View Single Post
  #1   Report Post  
Posted to microsoft.public.excel.misc
Jerry W. Lewis Jerry W. Lewis is offline
external usenet poster
 
Posts: 837
Default Regression with text variables

Such a numerical assignment is probably meaningless. He appears to want to
do a categorical ANOVA, where hair color would have c-1 degrees of freedom (c
is the number of colors) instead of 1 degree of freedom that would be given
by numerically coding a regression model.

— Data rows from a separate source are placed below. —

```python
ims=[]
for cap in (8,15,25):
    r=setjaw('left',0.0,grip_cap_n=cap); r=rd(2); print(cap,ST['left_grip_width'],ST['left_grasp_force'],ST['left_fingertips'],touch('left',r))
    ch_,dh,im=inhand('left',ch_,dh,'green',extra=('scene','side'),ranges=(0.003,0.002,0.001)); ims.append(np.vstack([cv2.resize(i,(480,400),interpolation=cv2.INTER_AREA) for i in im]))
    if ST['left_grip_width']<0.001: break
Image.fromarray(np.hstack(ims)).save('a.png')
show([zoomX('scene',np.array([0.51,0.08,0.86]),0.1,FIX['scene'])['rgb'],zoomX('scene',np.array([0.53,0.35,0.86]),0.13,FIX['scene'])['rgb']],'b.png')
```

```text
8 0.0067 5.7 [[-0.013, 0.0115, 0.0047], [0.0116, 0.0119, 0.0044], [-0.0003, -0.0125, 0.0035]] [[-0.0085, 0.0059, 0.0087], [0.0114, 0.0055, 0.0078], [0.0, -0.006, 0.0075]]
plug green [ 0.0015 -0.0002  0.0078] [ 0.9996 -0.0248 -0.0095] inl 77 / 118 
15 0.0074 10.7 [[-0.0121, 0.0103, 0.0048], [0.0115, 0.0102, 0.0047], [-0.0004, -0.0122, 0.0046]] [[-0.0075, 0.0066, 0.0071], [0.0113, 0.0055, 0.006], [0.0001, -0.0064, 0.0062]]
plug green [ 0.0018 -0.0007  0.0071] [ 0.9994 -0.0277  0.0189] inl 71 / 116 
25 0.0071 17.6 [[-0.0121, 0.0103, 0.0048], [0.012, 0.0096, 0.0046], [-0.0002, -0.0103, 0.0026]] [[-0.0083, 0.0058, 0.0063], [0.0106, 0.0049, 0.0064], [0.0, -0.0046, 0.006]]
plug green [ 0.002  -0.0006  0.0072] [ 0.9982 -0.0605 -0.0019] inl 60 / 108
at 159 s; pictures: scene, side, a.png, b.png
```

If each factor (hair color, etc) has only 2 levels, assign the levels +/-1,
then you can use the ATP regression tool or LINEST to do the analysis. Each
t-test for a regression coefficient would correspond to to the usual ANOVA F
test.

If any factor has more than 2 levels, then the OP would need to construct
the appropriate X matrix, which would require more understanding than he
seems to have.

Jerry

"Dave F" wrote:

Can't you assign a numerical code to the hair color; i.e., red hair = 1, blue
hair = 2, etc?

Dave
--
A hint to posters: Specific, detailed questions are more likely to be
answered than questions that provide no detail about your problem.


"Heath" wrote:

I'm using Excel 2003 with the Data Analysis pack, which allows one to run a
linear regression on data. I think this is the same as the LINEST function.
My y-value inputs are numeric but the x-value inputs are text...an
(unrealistic) example...effect of RED HAIR (independent variable) on HEIGHT
(dependent variable). So when I enter the data, from this example, height is
numeric but hair color is text.

How do run a regression on this kind of data?

Thanks!

"Jerry W. Lewis" wrote:

You need to say more. What you are trying to do is not clear.

Jerry

"Heath" wrote:

Is it possible to use excel 2003 with the Data Analysis Tools to run a
regression when the independent variables consist of text? I tried to replace
the text with numbers 1, 2, 3, ... but I don't think the results make sense.